インディペンデント・キュレーターで、2人の子ども(6歳と1歳)をもつ深井佐和子さんが、世界のアートが集まるヴェネツィア・ビエンナーレ、そしてイタリアの地を旅した短期連載第4回です。人はなぜ旅をするのか、なぜアートを見るのか。ヴェネツィアからモデナ、そしてミラノへと旅は続きます。街を歩き、食に触れ、そして目に映る風景や考えたことを綴ります。

Vol.4 ミラノ - Bar Basso / 音楽家とマリアたち / 都会での出会い

 昨日の夜はBar Bassoにいた、というと途端にミラノの人は嬉しそうな顔をする。

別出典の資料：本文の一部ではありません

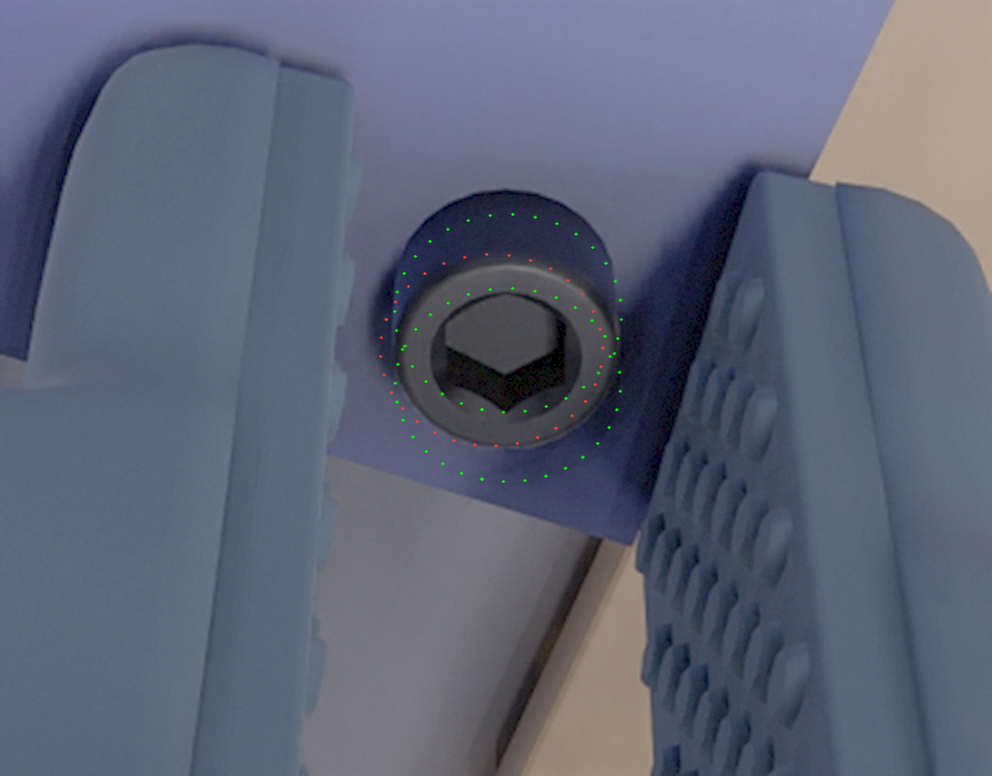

 モデナから電車でミラノに到着すると、ビルが立ち並ぶその大都市の様相に圧倒される。気温は30度を超え、強い日差しと意外にも湿気が街をおおっている。タクシーでホテルに到着し、クーラーで冷やされた世界中どこでも同じようなデザインのシティホテルの一室に入ると、もうここがミラノだかシンガポールだかわからない。イタリアのアパートに宿泊してきた1週間を経ると、その味気なさはつまらない半面、都市の匿名性が心地よかったりもする。時刻は夕暮れ時。ひとまず、夫がどうしても連れて行きたいバーがあるというので歩いて散歩に出かける。すっかりイタリア時間に馴染んだ子どもたちはしっかり起きているし、ベビーカーでバーなど落ち着かないが、ちょうどアペリティーボの時間だし、出かけてみる。早くミラノの街が見たい。

 Bar Bassoの名物はネグローニ。ネグローニはカンパリ、ベルモット、ドライ・ジンを合わせたカクテルだが、この店ではジンの代わりにプロセッコを用いる。食前に飲むと、苦いスピリッツとプロセッコの爽やかさが空腹に心地よい。ワインボトルのような高さのある巨大なグラスで出されるそれはなるほど美味で、ああミラノ、いいね、とまだ何も見ていないうちから声が出る。そうでしょうと得意げにいう夫は、数年前にイタリアのキュレーターチームと仕事をした際、ここで朝まで飲んだそうで、そのときから家族で再来したかったのだと言った。クリエイターが集まるバーらしいが、見渡す限り地元の人ばかりで、気取りはゼロ。ウェイターの初老の男たちも異様に明るいわけでも不親切でもなく、昨日と同じ仕事を今日もやっているだけという都会的な粋を漂わせる。ポテトチップスとオリーブの、味気ないくらい簡単なアペリティーボなのに、あまりのネグローニの美味しさに、そして店内の心地よさに、もう少しここで夕方と夜が溶け合っていくのを楽しむことにする。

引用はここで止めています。